Panos Kougias1, Sonia Orcutt2, Peter H. Lin2, George Pisimisis1, Neal R. Barshes1, Carlos F. Bechara1
1Michael E. DeBakey VAMC, Houston, TX; 2Baylor College of Medicine, Houston, TX.
OBJECTIVES: Controversy surrounds the topic of transfusion policy after non-cardiac operations. This study assessed the combined impact of postoperative nadir hemoglobin (nHb) levels and blood transfusion on adverse events after open surgical intervention in patients with PAD.
METHODS: Consecutive patients (n=1,182) who underwent PAD-related operations were matched on propensity scores calculated as their probability to have nHb more or less than 10gm/dl on the basis of operation type, demographics and comorbidities, including the revised cardiac risk index. Logistic and Cox proportional hazards regressions were used to assess the impact of nHb and number of transfused units on 1) a composite endpoint (CE) of death, myocardial infarction and stroke; 2) respiratory and wound complications.
RESULTS: After adjusting for nHb level, the number of units transfused was a strong predictor for the perioperative occurrence of the CE (OR:1.12, p=0.02) and respiratory complications (OR: 1.27, p=0.004). Adjusted for the number of units transfused, nHb had no impact on the perioperative CE (OR: 0.6, p=0.3) or respiratory events(OR: 0.40, p=0.17). An interaction term between transfusion and nHb level remain non-significant (p=0.543), indicating that the impact of blood transfusion was the same regardless of nHb level. Perioperative wound infections were less common in patients with nHb > 10gm/dl (OR: 0.59, p=0.04), whereas transfusion had no impact on wound infection rates (OR: 0.98, p=0.84). During an average follow up of 24 months transfused patients were more likely to develop the CE (HR: 1.13, p=0.02), whereas nHb level did not impact the long term adverse event rate (HR: 0.7, p=0.26).

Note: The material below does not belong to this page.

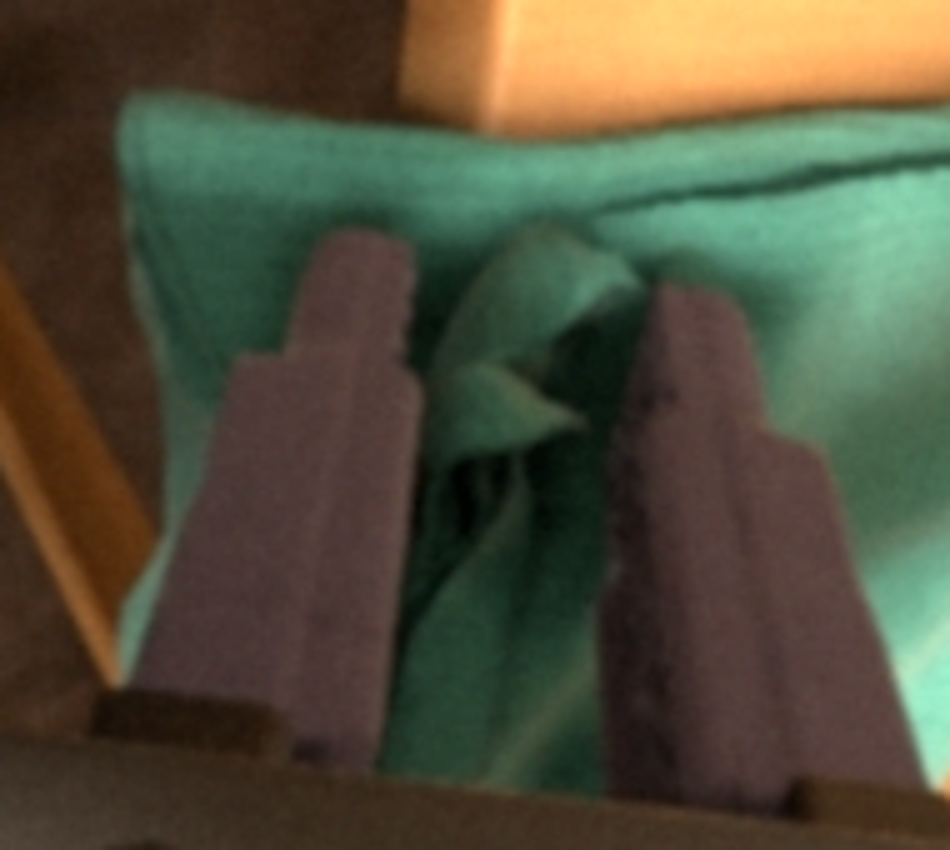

CONCLUSIONS: Blood transfusion increases the incidence of perioperative and long-term mortality and cardiovascular adverse events regardless of the associated nHb. It also increases the risk of perioperative respiratory complications. A restrictive transfusion strategy is justified in patients with PAD.
AUTHOR DISCLOSURES: N. R. Barshes, Nothing to disclose; C. F. Bechara, Nothing to disclose; P. Kougias, Nothing to disclose; P. H. Lin, Nothing to disclose; S. Orcutt, Nothing to disclose; G. Pisimisis, Nothing to disclose.